Shortly to return home on leave, he now asked his wife to organise meetings and dinners with the great and the good. He was particularly upset about plans to abolish the Royal Naval Division which he had sent to Antwerp in October 1914 and which had served with distinction in Gallipoli. Clemmie sagely advised him not to lapse into recrimination but, rather, to write friendly letters to the Prime Minister (“With him it is so much out of sight out of mind”). She was doing her best, hosting a dinner on 25 February of which she wrote: “You will be interested to hear that the old sybarite [Asquith] thoroughly enjoyed himself. The food was good & afterwards there were two tables at bridge. The P.M. won a little money & went home in high good humour.”

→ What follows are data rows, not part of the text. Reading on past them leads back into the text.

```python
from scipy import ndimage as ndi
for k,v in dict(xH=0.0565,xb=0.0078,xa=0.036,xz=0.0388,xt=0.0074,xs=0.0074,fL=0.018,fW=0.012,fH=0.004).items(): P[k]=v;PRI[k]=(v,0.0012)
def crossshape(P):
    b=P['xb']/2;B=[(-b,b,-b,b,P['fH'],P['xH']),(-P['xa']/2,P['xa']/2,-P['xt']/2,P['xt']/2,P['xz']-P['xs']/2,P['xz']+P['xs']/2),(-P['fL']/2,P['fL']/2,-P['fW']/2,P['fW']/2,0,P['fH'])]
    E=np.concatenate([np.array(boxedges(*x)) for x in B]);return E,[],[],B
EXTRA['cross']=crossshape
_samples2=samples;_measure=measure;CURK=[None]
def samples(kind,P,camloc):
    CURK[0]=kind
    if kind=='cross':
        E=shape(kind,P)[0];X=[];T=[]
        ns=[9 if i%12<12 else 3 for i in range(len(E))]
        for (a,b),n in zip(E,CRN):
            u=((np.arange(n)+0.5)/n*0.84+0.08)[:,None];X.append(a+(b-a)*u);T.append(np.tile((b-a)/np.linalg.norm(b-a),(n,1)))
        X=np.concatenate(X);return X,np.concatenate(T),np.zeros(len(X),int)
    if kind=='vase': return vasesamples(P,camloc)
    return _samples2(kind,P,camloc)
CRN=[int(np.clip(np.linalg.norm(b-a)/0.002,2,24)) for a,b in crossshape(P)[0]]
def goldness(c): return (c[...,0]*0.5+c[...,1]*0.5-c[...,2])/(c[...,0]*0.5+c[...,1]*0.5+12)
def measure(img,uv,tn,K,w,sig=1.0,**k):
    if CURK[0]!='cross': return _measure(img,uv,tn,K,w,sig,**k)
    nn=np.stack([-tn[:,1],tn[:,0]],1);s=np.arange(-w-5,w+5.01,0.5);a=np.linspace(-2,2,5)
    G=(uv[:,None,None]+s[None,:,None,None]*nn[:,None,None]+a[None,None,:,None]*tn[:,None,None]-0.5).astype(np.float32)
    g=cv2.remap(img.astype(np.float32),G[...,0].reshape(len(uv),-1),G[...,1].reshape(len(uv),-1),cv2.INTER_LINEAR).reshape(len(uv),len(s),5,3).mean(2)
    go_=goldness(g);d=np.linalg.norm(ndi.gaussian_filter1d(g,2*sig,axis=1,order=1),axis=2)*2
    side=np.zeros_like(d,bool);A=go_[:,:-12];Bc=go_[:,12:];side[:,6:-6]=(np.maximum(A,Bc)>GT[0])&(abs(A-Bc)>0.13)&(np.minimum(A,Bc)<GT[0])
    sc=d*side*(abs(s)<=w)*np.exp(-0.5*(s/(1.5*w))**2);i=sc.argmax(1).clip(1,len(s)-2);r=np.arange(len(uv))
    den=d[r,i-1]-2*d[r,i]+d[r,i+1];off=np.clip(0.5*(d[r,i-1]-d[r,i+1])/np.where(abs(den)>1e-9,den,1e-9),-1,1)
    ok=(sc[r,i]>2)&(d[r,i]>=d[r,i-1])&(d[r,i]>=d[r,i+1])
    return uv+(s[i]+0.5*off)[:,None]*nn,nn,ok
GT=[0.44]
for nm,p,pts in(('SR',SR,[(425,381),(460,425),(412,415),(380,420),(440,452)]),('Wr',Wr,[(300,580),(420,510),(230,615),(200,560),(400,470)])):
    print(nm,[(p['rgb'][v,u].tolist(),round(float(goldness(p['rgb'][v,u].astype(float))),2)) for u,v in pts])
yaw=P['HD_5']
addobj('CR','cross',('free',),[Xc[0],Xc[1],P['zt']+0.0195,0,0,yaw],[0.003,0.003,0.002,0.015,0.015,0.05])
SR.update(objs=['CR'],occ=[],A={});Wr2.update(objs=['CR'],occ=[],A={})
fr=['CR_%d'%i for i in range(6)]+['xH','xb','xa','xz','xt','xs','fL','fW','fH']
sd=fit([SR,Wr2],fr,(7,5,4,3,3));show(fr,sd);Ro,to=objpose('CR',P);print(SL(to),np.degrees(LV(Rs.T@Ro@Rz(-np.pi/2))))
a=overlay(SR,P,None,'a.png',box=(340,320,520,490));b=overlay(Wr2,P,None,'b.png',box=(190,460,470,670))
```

Dinner parties? Bridge? A little light gambling? Tell that, one might say, to those at sea. Those at sea found themselves this week absolutely at the sharp end of suffering. On 27 February, two British ships were struck by mines in the Dover Straits. P&O liner Maloja left Tilbury for Bombay with 122 passengers, government and military personnel and civilians including women and children. Fearing an enemy attack, it was steaming with lifeboats already in position, but that could not save it. Once it struck the mine, its engine room rapidly flooded and so the ship could not slow down. This, and its listing, meant only three or four lifeboats were launched. Maloja sank in twenty-four minutes and 155 lives were lost.

Most terribly of all, the French troopship Provence II, used in the Gallipoli and Macedonia campaigns, had been torpedoed in the Mediterranean the previous day. It had been spotted, en route for Salonika, by U-35 under the command of the brilliant Lothar von Arnauld de la Periere, an aristocratic German of French descent. At least 1,700 troops were on board. The rapid listing made the launching of lifeboats impossible. Only 742 survivors, clinging to rafts, were picked up.

This was a scarcely imaginable catastrophe inflicted upon a nation already traumatised by Verdun. The Sydney Herald later reported:

M. Bokanowski, a French Deputy, who is one of the survivors of the French auxiliary cruiser Provence, narrates that a battalion of the 3rd Colonial Infantry was aboard. There was no lamentation, and there was no panic, though the ship was sinking rapidly and the boilers exploding. Captain Vesco, he states, remained on the bridge, calmly giving orders, and finally cried, ‘Adieu, mes enfants’. The men clustered on the foredeck, and replied, ‘Vive la France’. Then the Provence made a sudden plunge, and the foredeck rose perpendicularly above the water. A British patrol and a French torpedo boat picked up the survivors after they had been eighteen hours on the water. Many died or went mad before the rescue ships arrived.